Schematic illustration of the magnetocaloric effect.

The MCE is characterized by a significant isothermal entropy shift (ΔS_M) and an adiabatic temperature change (ΔT_ad).⁴⁵ The refrigerant capacity (RC), in addition to the ΔS_M, is a recognized criterion for determining refrigeration efficiency. The magnetization and heat capacity can be determined experimentally and used to calculate the MCE (ΔS_M and T_ad) directly or indirectly. An increase in the applied field causes a decrease in magnetic entropies and an increase in the rate at which heat is transmitted from the system into the environment via an isothermal process; on the other hand, when there is a reduction in the amount of magnetic field that is being applied, magnetic entropies will increase, and there will be a transfer of heat from the lattice system into the magnetic system via an adiabatic process.⁴⁶

Numerous materials have been thoroughly investigated for magnetic refrigeration at low temperatures, such as the intermetallic compound of rare earth elements (RE = Eu, Gd, Ho, Er, Tm) with low-boiling-point metals (Zn, Cd, and Mg), RE₂T₂X (RE = Gd–Tm; T = Ni, Co, Cu; X= Ga, Al, Sn, Cd, In),⁴⁷ Tm₆₀Co₂₀Ni₂₀, RE₅₅Ni₁₈Al₂₇, etc. The heat transported by each magnetization–demagnetization cycle of the refrigerator should be quite large to ensure refrigeration efficiency. This is due to the high rise in heat capacity near ambient temperature. As a consequence of this, the majority of materials that function at low temperatures are unable to be employed directly;² instead, research must be conducted into novel materials that have a significant entropy change at ambient temperature.⁴⁸

Rare earth alloys are the best materials for bringing the Curie transition temperature closer to room temperature.¹³ Magnetocaloric materials exhibit a high magnetic entropy change (ΔS_M) in the neighborhood of the Curie transition temperature (and adiabatic temperature change).⁴⁹ This occurs as a result of the large magnetic moments and strong magnetization dependence that these alloys exhibit at ambient temperature.¹² Due to their high magnetization, outstanding soft ferromagnetism, and affordable price, Fe-based compounds with cubic NaZn₁₃ type structures have been recommended as suitable materials for investigating effective magnetic refrigeration. La(Fe,Si)₁₃ with a NaZn₁₃ structure¹³ has a significant MCE when combined with a first-order phase transition.²

4.1. Classification of MCE

Based on their physical characteristics, magnetocaloric materials may be divided into several different groups, which are shown in Figure 5. When a material is magnetized, its temperature rises, and when it is demagnetized, its temperature falls; this is the conventional magnetocaloric effect, and it explains why the equivalent change in isothermal entropy is negative (positive) during magnetization (demagnetization).

Figure 5.

Different types of magnetocaloric effects.

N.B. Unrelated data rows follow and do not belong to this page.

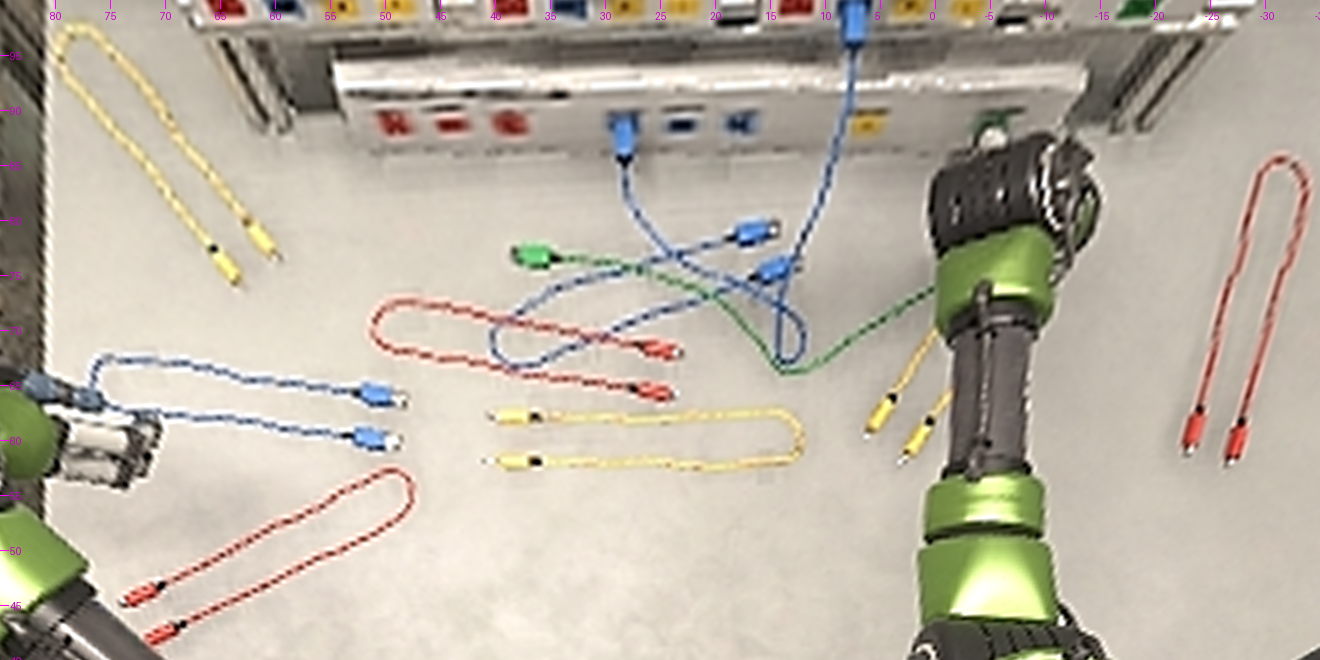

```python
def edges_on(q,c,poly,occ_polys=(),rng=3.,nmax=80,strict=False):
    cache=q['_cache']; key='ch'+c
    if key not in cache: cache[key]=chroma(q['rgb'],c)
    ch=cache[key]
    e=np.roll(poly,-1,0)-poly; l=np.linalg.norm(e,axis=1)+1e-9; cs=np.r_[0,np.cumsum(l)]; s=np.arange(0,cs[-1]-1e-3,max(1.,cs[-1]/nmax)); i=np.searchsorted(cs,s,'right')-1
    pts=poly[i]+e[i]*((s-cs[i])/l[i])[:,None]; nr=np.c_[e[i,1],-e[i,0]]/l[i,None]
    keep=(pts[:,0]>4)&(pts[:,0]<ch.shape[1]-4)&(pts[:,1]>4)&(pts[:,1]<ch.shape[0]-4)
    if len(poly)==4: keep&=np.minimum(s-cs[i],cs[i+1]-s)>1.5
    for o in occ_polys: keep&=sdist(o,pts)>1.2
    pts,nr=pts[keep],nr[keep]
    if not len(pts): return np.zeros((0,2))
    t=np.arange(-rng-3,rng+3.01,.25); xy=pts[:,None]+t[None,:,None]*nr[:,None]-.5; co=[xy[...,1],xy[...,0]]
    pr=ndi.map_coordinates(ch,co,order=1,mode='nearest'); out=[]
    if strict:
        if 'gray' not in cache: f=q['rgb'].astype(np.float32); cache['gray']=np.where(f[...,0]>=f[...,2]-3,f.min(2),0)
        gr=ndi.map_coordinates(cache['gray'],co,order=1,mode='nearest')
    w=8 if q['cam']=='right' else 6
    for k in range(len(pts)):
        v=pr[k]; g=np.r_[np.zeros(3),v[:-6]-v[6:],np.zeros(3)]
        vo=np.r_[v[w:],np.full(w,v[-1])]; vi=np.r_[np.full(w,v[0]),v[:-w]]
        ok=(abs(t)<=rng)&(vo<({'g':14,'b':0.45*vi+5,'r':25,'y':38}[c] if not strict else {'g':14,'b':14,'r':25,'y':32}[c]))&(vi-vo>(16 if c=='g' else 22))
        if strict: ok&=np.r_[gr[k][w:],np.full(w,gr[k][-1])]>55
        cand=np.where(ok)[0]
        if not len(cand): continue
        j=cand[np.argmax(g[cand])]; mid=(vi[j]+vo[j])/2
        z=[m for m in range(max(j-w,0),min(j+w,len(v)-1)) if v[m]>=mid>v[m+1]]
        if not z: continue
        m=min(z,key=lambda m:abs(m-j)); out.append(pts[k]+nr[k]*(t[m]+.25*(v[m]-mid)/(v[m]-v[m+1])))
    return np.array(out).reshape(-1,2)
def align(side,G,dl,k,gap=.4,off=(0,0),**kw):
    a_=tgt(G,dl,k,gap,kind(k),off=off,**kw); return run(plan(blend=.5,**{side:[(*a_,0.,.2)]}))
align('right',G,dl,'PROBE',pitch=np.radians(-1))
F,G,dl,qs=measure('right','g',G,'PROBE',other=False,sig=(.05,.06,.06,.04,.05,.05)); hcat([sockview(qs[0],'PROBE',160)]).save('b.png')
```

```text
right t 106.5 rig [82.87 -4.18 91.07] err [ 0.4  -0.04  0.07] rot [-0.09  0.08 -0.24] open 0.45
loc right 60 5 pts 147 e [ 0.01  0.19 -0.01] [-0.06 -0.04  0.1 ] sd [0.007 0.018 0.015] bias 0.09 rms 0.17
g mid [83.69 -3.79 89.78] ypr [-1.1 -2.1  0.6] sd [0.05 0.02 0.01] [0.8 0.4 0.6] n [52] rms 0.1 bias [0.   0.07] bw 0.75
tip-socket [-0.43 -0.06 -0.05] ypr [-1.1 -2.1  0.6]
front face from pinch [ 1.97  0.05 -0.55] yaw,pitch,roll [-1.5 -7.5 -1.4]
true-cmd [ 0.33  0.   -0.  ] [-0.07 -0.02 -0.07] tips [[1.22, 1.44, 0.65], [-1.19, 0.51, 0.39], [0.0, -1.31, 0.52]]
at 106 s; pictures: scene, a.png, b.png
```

A first-order phase transition (FOPT) and second-order phase transition (SOPT) are the two types of phase transitions that magnetocaloric materials go through, which is illustrated in Figure 6.⁵⁰ First-order material magnetization abruptly shifts at a specific temperature, and latent heat is produced during the phase transition.

Figure 6.

Schematic illustration of difference between the first-order phase transition (FOPT) and second-order phase transition (SOPT). Reprinted with permission from ref (53). Copyright 2016, Royal Society of Chemistry.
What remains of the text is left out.